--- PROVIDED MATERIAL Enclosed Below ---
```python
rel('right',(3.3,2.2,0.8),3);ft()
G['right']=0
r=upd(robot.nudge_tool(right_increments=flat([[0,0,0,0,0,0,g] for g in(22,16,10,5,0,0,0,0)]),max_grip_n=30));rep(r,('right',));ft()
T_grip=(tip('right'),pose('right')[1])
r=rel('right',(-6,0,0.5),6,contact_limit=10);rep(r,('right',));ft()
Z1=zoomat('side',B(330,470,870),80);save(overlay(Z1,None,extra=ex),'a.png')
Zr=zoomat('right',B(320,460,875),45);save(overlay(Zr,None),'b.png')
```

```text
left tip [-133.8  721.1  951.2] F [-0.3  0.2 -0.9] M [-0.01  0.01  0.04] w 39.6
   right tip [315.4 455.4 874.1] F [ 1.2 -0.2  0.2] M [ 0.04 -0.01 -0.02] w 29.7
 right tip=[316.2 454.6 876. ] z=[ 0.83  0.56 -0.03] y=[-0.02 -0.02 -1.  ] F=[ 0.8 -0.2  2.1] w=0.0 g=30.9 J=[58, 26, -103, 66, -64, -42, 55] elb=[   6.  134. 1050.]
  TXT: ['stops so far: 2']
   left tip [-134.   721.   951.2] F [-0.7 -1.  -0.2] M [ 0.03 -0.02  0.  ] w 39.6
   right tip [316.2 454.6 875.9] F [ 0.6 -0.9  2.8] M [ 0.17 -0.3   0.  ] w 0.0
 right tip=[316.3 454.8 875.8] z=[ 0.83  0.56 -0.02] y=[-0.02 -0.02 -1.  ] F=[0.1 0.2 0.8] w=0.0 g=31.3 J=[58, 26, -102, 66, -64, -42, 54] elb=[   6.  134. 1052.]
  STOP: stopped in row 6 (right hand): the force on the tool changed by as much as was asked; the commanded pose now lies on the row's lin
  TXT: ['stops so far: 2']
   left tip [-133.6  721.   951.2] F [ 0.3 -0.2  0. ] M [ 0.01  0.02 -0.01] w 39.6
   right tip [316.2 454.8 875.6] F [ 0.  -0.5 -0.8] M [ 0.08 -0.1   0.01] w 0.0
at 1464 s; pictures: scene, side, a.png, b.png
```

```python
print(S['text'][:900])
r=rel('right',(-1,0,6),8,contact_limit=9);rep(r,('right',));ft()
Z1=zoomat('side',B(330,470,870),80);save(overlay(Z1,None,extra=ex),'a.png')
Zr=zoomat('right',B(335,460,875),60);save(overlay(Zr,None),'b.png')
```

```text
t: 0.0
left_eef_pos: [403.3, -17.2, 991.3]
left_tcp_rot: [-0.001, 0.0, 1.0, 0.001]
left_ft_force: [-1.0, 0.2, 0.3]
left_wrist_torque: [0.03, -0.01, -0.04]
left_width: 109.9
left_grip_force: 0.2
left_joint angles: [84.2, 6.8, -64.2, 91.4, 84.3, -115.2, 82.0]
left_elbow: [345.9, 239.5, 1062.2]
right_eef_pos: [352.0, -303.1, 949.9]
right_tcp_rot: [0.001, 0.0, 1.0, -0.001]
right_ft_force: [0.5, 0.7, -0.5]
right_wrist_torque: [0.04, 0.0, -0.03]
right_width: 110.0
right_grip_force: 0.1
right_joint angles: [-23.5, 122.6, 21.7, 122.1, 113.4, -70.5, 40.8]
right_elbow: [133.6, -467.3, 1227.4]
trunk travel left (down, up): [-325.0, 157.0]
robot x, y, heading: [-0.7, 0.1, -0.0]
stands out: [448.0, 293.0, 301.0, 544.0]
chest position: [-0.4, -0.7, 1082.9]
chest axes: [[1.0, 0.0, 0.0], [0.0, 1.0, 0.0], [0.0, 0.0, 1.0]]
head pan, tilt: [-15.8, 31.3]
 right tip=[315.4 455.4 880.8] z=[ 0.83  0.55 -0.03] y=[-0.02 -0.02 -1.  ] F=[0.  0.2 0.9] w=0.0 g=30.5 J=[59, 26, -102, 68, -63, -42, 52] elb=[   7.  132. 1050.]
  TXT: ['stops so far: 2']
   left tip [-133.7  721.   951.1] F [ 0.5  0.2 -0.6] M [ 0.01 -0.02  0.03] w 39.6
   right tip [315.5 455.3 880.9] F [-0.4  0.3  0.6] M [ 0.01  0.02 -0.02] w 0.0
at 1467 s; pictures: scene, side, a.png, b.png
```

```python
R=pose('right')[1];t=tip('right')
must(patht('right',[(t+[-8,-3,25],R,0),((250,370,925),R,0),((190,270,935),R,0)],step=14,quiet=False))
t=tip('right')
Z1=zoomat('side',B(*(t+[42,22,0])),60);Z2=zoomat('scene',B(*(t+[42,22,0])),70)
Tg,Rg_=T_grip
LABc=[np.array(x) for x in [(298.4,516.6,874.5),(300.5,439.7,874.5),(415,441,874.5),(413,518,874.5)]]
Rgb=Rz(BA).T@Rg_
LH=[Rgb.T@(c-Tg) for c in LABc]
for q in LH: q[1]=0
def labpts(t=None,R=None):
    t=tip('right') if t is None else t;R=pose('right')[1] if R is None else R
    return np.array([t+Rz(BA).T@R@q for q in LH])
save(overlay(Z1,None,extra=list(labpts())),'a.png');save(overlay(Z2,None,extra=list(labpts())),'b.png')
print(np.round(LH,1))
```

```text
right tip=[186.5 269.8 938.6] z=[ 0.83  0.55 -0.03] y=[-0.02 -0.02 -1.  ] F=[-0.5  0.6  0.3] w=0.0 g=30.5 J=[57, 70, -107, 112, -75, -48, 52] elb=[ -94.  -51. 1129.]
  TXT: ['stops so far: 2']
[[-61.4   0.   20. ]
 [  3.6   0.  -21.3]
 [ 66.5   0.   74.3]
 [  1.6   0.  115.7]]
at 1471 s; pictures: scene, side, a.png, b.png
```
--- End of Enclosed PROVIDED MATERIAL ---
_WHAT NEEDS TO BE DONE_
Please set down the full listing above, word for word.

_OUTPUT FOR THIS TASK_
```python
rel('right',(3.3,2.2,0.8),3);ft()
G['right']=0
r=upd(robot.nudge_tool(right_increments=flat([[0,0,0,0,0,0,g] for g in(22,16,10,5,0,0,0,0)]),max_grip_n=30));rep(r,('right',));ft()
T_grip=(tip('right'),pose('right')[1])
r=rel('right',(-6,0,0.5),6,contact_limit=10);rep(r,('right',));ft()
Z1=zoomat('side',B(330,470,870),80);save(overlay(Z1,None,extra=ex),'a.png')
Zr=zoomat('right',B(320,460,875),45);save(overlay(Zr,None),'b.png')
```

```text
left tip [-133.8  721.1  951.2] F [-0.3  0.2 -0.9] M [-0.01  0.01  0.04] w 39.6
   right tip [315.4 455.4 874.1] F [ 1.2 -0.2  0.2] M [ 0.04 -0.01 -0.02] w 29.7
 right tip=[316.2 454.6 876. ] z=[ 0.83  0.56 -0.03] y=[-0.02 -0.02 -1.  ] F=[ 0.8 -0.2  2.1] w=0.0 g=30.9 J=[58, 26, -103, 66, -64, -42, 55] elb=[   6.  134. 1050.]
  TXT: ['stops so far: 2']
   left tip [-134.   721.   951.2] F [-0.7 -1.  -0.2] M [ 0.03 -0.02  0.  ] w 39.6
   right tip [316.2 454.6 875.9] F [ 0.6 -0.9  2.8] M [ 0.17 -0.3   0.  ] w 0.0
 right tip=[316.3 454.8 875.8] z=[ 0.83  0.56 -0.02] y=[-0.02 -0.02 -1.  ] F=[0.1 0.2 0.8] w=0.0 g=31.3 J=[58, 26, -102, 66, -64, -42, 54] elb=[   6.  134. 1052.]
  STOP: stopped in row 6 (right hand): the force on the tool changed by as much as was asked; the commanded pose now lies on the row's lin
  TXT: ['stops so far: 2']
   left tip [-133.6  721.   951.2] F [ 0.3 -0.2  0. ] M [ 0.01  0.02 -0.01] w 39.6
   right tip [316.2 454.8 875.6] F [ 0.  -0.5 -0.8] M [ 0.08 -0.1   0.01] w 0.0
at 1464 s; pictures: scene, side, a.png, b.png
```

```python
print(S['text'][:900])
r=rel('right',(-1,0,6),8,contact_limit=9);rep(r,('right',));ft()
Z1=zoomat('side',B(330,470,870),80);save(overlay(Z1,None,extra=ex),'a.png')
Zr=zoomat('right',B(335,460,875),60);save(overlay(Zr,None),'b.png')
```

```text
t: 0.0
left_eef_pos: [403.3, -17.2, 991.3]
left_tcp_rot: [-0.001, 0.0, 1.0, 0.001]
left_ft_force: [-1.0, 0.2, 0.3]
left_wrist_torque: [0.03, -0.01, -0.04]
left_width: 109.9
left_grip_force: 0.2
left_joint angles: [84.2, 6.8, -64.2, 91.4, 84.3, -115.2, 82.0]
left_elbow: [345.9, 239.5, 1062.2]
right_eef_pos: [352.0, -303.1, 949.9]
right_tcp_rot: [0.001, 0.0, 1.0, -0.001]
right_ft_force: [0.5, 0.7, -0.5]
right_wrist_torque: [0.04, 0.0, -0.03]
right_width: 110.0
right_grip_force: 0.1
right_joint angles: [-23.5, 122.6, 21.7, 122.1, 113.4, -70.5, 40.8]
right_elbow: [133.6, -467.3, 1227.4]
trunk travel left (down, up): [-325.0, 157.0]
robot x, y, heading: [-0.7, 0.1, -0.0]
stands out: [448.0, 293.0, 301.0, 544.0]
chest position: [-0.4, -0.7, 1082.9]
chest axes: [[1.0, 0.0, 0.0], [0.0, 1.0, 0.0], [0.0, 0.0, 1.0]]
head pan, tilt: [-15.8, 31.3]
 right tip=[315.4 455.4 880.8] z=[ 0.83  0.55 -0.03] y=[-0.02 -0.02 -1.  ] F=[0.  0.2 0.9] w=0.0 g=30.5 J=[59, 26, -102, 68, -63, -42, 52] elb=[   7.  132. 1050.]
  TXT: ['stops so far: 2']
   left tip [-133.7  721.   951.1] F [ 0.5  0.2 -0.6] M [ 0.01 -0.02  0.03] w 39.6
   right tip [315.5 455.3 880.9] F [-0.4  0.3  0.6] M [ 0.01  0.02 -0.02] w 0.0
at 1467 s; pictures: scene, side, a.png, b.png
```

```python
R=pose('right')[1];t=tip('right')
must(patht('right',[(t+[-8,-3,25],R,0),((250,370,925),R,0),((190,270,935),R,0)],step=14,quiet=False))
t=tip('right')
Z1=zoomat('side',B(*(t+[42,22,0])),60);Z2=zoomat('scene',B(*(t+[42,22,0])),70)
Tg,Rg_=T_grip
LABc=[np.array(x) for x in [(298.4,516.6,874.5),(300.5,439.7,874.5),(415,441,874.5),(413,518,874.5)]]
Rgb=Rz(BA).T@Rg_
LH=[Rgb.T@(c-Tg) for c in LABc]
for q in LH: q[1]=0
def labpts(t=None,R=None):
    t=tip('right') if t is None else t;R=pose('right')[1] if R is None else R
    return np.array([t+Rz(BA).T@R@q for q in LH])
save(overlay(Z1,None,extra=list(labpts())),'a.png');save(overlay(Z2,None,extra=list(labpts())),'b.png')
print(np.round(LH,1))
```

```text
right tip=[186.5 269.8 938.6] z=[ 0.83  0.55 -0.03] y=[-0.02 -0.02 -1.  ] F=[-0.5  0.6  0.3] w=0.0 g=30.5 J=[57, 70, -107, 112, -75, -48, 52] elb=[ -94.  -51. 1129.]
  TXT: ['stops so far: 2']
[[-61.4   0.   20. ]
 [  3.6   0.  -21.3]
 [ 66.5   0.   74.3]
 [  1.6   0.  115.7]]
at 1471 s; pictures: scene, side, a.png, b.png
```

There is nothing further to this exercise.